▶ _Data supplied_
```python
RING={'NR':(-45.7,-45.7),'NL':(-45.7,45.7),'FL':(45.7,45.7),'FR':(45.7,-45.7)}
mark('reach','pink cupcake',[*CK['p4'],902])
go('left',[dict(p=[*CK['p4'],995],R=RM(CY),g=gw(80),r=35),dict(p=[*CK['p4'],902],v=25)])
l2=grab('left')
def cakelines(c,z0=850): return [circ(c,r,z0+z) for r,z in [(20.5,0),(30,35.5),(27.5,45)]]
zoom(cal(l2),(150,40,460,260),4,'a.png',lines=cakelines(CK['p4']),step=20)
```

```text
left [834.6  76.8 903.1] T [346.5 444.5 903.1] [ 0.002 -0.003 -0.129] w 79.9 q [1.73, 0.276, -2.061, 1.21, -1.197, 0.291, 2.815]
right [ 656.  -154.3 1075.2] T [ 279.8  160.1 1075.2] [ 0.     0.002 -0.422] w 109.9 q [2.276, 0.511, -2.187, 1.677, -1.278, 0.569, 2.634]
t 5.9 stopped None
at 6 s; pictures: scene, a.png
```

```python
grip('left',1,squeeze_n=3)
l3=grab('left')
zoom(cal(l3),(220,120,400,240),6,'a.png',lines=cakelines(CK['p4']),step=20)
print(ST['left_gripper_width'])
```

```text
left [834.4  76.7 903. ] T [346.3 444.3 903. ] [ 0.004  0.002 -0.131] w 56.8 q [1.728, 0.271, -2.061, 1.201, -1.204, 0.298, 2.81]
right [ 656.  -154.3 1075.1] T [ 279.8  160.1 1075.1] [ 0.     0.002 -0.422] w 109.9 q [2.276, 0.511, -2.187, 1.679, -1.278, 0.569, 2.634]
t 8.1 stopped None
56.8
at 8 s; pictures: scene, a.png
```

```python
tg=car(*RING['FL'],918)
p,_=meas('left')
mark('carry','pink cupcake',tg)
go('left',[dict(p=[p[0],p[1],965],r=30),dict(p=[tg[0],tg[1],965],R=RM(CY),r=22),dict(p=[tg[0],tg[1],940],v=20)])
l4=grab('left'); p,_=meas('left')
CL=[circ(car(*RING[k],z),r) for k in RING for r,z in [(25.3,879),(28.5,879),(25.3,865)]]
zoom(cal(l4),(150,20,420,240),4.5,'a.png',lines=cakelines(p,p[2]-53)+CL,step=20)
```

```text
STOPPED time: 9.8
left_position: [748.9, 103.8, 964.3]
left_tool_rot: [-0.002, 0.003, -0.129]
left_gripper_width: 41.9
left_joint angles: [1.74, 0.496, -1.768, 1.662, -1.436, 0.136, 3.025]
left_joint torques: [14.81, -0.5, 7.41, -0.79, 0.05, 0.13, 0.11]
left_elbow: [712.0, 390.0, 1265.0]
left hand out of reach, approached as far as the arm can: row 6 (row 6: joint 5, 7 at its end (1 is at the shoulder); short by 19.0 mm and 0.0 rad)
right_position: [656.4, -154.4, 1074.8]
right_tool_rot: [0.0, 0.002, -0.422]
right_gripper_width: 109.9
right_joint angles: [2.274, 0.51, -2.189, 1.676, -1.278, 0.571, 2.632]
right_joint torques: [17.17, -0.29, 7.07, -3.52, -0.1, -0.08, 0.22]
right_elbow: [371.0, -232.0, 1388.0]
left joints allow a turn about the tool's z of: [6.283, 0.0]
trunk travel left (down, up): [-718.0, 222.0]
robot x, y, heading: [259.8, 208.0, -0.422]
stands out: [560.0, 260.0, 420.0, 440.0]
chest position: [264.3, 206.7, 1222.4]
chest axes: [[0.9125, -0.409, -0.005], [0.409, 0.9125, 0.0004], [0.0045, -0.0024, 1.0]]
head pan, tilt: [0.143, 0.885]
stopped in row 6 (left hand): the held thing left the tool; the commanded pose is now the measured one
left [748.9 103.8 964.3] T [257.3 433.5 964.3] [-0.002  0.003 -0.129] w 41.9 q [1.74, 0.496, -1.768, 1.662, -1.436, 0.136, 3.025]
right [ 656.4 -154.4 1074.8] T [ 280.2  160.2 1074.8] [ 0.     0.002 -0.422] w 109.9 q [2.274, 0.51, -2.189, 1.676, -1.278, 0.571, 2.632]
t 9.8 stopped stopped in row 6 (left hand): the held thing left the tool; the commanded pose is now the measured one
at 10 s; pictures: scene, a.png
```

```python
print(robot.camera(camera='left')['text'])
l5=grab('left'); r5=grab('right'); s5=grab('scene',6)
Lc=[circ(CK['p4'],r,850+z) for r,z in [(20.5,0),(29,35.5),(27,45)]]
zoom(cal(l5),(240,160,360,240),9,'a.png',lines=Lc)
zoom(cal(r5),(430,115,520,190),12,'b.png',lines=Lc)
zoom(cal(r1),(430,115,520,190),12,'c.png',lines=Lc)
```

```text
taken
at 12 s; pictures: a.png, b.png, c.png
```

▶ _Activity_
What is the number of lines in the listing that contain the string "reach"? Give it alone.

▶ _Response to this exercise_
2